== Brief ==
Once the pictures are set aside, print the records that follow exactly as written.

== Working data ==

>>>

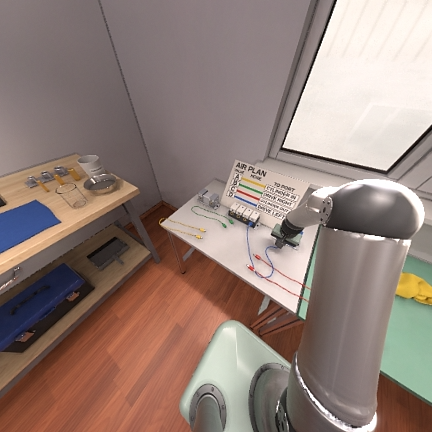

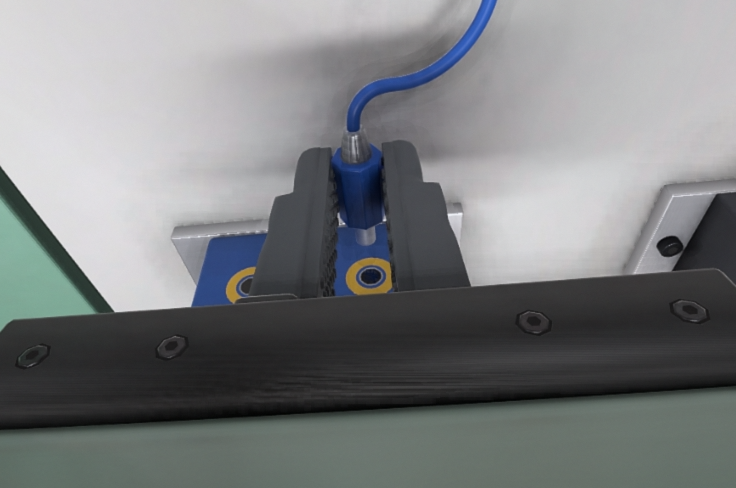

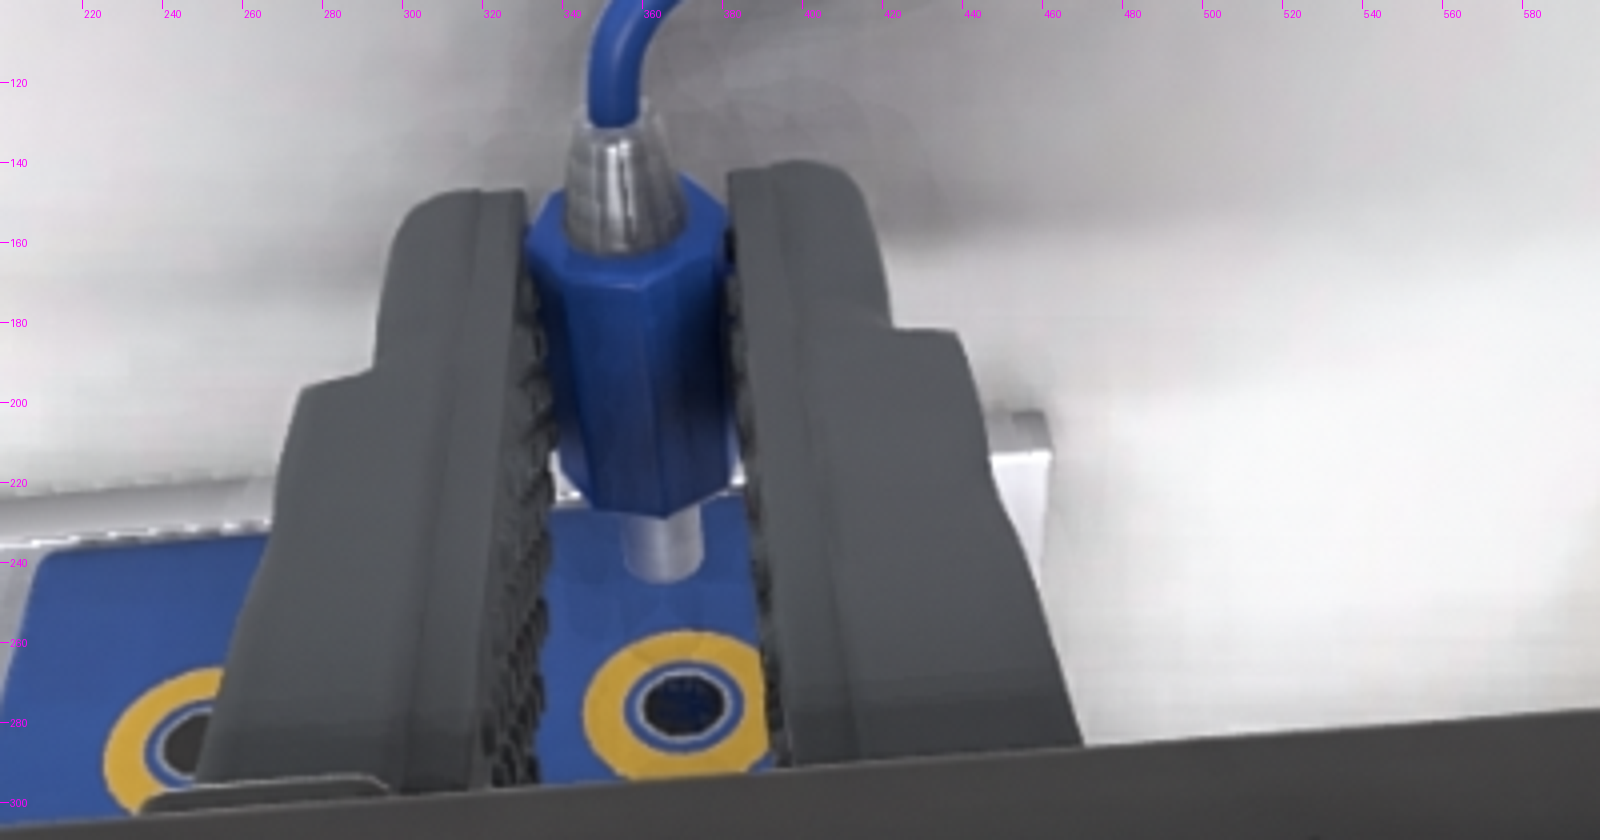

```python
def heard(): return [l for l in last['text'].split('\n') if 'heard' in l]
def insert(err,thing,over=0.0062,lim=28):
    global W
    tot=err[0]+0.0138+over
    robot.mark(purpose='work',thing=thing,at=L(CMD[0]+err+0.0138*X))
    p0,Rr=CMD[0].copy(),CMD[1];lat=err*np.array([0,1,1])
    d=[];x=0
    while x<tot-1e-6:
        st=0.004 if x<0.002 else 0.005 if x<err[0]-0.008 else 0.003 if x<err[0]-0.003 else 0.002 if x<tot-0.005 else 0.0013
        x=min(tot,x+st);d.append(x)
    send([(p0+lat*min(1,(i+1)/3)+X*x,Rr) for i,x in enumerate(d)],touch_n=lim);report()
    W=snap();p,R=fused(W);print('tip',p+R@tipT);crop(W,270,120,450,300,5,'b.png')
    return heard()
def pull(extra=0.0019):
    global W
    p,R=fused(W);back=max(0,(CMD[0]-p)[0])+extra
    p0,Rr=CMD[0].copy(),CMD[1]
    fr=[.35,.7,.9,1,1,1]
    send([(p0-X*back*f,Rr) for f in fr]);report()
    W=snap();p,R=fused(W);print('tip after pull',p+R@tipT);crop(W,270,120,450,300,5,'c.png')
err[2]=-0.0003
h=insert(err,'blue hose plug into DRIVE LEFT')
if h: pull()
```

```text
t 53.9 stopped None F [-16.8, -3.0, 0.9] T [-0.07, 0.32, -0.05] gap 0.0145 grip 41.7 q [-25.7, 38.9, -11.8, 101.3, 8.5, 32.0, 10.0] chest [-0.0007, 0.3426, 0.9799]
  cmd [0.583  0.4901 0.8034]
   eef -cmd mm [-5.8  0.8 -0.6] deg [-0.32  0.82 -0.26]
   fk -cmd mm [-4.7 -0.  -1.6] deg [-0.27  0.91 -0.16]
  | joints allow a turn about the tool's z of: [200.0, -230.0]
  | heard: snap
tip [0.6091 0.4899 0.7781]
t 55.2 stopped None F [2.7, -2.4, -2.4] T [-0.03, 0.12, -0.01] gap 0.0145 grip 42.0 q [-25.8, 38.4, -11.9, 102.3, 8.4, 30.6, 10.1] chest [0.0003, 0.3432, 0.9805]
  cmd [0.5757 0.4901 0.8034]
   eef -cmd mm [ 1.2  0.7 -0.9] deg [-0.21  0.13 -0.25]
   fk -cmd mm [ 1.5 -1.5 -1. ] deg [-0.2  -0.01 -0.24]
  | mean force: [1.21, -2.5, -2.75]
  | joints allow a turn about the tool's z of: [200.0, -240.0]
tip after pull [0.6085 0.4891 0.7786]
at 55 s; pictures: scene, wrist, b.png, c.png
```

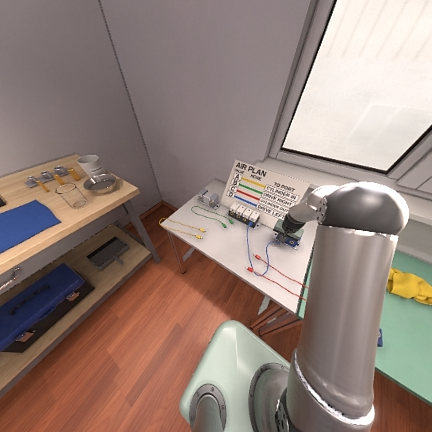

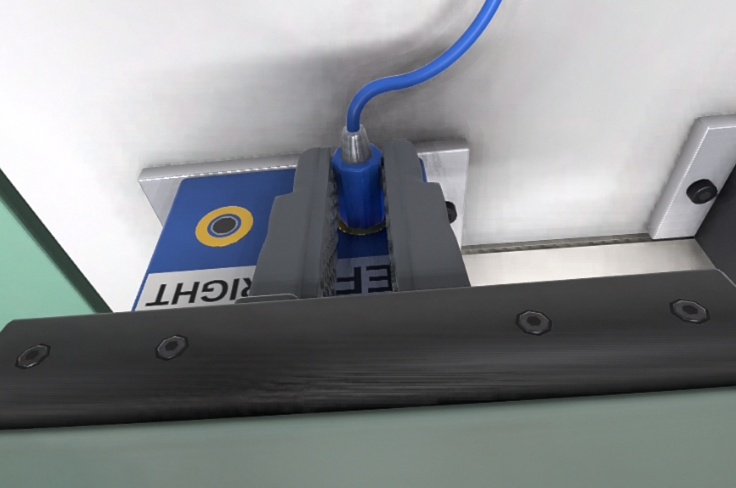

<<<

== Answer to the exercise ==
```python
def heard(): return [l for l in last['text'].split('\n') if 'heard' in l]
def insert(err,thing,over=0.0062,lim=28):
    global W
    tot=err[0]+0.0138+over
    robot.mark(purpose='work',thing=thing,at=L(CMD[0]+err+0.0138*X))
    p0,Rr=CMD[0].copy(),CMD[1];lat=err*np.array([0,1,1])
    d=[];x=0
    while x<tot-1e-6:
        st=0.004 if x<0.002 else 0.005 if x<err[0]-0.008 else 0.003 if x<err[0]-0.003 else 0.002 if x<tot-0.005 else 0.0013
        x=min(tot,x+st);d.append(x)
    send([(p0+lat*min(1,(i+1)/3)+X*x,Rr) for i,x in enumerate(d)],touch_n=lim);report()
    W=snap();p,R=fused(W);print('tip',p+R@tipT);crop(W,270,120,450,300,5,'b.png')
    return heard()
def pull(extra=0.0019):
    global W
    p,R=fused(W);back=max(0,(CMD[0]-p)[0])+extra
    p0,Rr=CMD[0].copy(),CMD[1]
    fr=[.35,.7,.9,1,1,1]
    send([(p0-X*back*f,Rr) for f in fr]);report()
    W=snap();p,R=fused(W);print('tip after pull',p+R@tipT);crop(W,270,120,450,300,5,'c.png')
err[2]=-0.0003
h=insert(err,'blue hose plug into DRIVE LEFT')
if h: pull()
```

```text
t 53.9 stopped None F [-16.8, -3.0, 0.9] T [-0.07, 0.32, -0.05] gap 0.0145 grip 41.7 q [-25.7, 38.9, -11.8, 101.3, 8.5, 32.0, 10.0] chest [-0.0007, 0.3426, 0.9799]
  cmd [0.583  0.4901 0.8034]
   eef -cmd mm [-5.8  0.8 -0.6] deg [-0.32  0.82 -0.26]
   fk -cmd mm [-4.7 -0.  -1.6] deg [-0.27  0.91 -0.16]
  | joints allow a turn about the tool's z of: [200.0, -230.0]
  | heard: snap
tip [0.6091 0.4899 0.7781]
t 55.2 stopped None F [2.7, -2.4, -2.4] T [-0.03, 0.12, -0.01] gap 0.0145 grip 42.0 q [-25.8, 38.4, -11.9, 102.3, 8.4, 30.6, 10.1] chest [0.0003, 0.3432, 0.9805]
  cmd [0.5757 0.4901 0.8034]
   eef -cmd mm [ 1.2  0.7 -0.9] deg [-0.21  0.13 -0.25]
   fk -cmd mm [ 1.5 -1.5 -1. ] deg [-0.2  -0.01 -0.24]
  | mean force: [1.21, -2.5, -2.75]
  | joints allow a turn about the tool's z of: [200.0, -240.0]
tip after pull [0.6085 0.4891 0.7786]
at 55 s; pictures: scene, wrist, b.png, c.png
```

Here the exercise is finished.